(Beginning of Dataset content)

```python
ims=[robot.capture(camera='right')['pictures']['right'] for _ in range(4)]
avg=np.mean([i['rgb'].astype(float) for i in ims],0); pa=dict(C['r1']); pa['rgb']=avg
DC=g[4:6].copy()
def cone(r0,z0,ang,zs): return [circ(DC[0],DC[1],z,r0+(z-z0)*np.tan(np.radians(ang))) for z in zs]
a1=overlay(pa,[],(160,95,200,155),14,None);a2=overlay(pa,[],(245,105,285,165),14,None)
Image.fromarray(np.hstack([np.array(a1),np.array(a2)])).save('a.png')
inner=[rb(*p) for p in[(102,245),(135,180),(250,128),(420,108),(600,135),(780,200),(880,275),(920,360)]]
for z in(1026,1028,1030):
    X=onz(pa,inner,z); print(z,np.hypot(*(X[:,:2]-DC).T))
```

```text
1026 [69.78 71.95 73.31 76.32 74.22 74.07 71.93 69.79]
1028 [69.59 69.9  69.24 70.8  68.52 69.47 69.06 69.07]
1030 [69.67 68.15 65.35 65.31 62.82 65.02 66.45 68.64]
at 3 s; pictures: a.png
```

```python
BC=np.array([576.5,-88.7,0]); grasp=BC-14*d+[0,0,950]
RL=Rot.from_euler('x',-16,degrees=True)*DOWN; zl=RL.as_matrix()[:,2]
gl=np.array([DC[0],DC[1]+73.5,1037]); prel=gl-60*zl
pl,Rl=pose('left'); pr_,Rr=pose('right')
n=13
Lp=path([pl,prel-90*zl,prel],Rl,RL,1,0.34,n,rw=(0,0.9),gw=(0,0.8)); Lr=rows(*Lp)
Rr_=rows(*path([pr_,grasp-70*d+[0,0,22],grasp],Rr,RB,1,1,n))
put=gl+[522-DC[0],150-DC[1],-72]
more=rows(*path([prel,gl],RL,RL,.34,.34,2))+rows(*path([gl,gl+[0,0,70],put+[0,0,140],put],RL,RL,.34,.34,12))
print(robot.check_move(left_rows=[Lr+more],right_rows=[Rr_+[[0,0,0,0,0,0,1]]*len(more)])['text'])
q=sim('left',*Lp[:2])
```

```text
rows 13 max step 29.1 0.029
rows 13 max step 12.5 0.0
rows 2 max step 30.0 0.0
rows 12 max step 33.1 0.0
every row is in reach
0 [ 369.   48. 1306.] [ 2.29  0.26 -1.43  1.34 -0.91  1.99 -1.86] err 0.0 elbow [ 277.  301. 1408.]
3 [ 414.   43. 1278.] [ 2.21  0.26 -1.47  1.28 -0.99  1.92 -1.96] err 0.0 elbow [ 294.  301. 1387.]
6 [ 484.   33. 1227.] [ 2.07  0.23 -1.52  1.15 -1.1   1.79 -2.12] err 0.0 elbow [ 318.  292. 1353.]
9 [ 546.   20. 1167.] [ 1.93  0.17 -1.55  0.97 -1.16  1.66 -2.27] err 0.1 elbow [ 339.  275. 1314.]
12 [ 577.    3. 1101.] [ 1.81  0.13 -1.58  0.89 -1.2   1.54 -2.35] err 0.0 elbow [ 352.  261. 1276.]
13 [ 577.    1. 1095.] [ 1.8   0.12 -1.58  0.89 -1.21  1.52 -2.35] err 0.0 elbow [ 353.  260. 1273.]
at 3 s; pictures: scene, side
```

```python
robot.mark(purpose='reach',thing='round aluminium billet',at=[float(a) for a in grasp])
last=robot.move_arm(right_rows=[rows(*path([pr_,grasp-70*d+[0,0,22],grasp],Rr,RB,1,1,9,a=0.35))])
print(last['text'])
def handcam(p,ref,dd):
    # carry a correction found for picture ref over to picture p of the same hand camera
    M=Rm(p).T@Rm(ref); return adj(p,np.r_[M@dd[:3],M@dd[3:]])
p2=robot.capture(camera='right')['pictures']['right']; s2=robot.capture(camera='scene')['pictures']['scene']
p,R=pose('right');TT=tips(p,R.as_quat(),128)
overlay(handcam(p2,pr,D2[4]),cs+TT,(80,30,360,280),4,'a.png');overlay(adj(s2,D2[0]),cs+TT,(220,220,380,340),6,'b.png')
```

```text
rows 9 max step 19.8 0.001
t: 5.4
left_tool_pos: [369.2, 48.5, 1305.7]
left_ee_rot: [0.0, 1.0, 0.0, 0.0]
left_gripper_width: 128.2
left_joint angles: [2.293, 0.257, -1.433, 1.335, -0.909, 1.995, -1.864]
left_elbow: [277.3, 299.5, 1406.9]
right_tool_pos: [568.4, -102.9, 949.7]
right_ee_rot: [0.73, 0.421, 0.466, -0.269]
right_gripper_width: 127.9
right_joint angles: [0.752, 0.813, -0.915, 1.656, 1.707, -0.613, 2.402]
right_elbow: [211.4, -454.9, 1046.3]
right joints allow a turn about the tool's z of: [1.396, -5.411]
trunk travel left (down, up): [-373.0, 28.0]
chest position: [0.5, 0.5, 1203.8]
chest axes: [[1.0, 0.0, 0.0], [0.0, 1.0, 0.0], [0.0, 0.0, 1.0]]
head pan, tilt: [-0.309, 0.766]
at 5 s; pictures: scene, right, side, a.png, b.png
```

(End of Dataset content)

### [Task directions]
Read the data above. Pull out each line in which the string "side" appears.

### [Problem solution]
at 3 s; pictures: scene, side
at 5 s; pictures: scene, right, side, a.png, b.png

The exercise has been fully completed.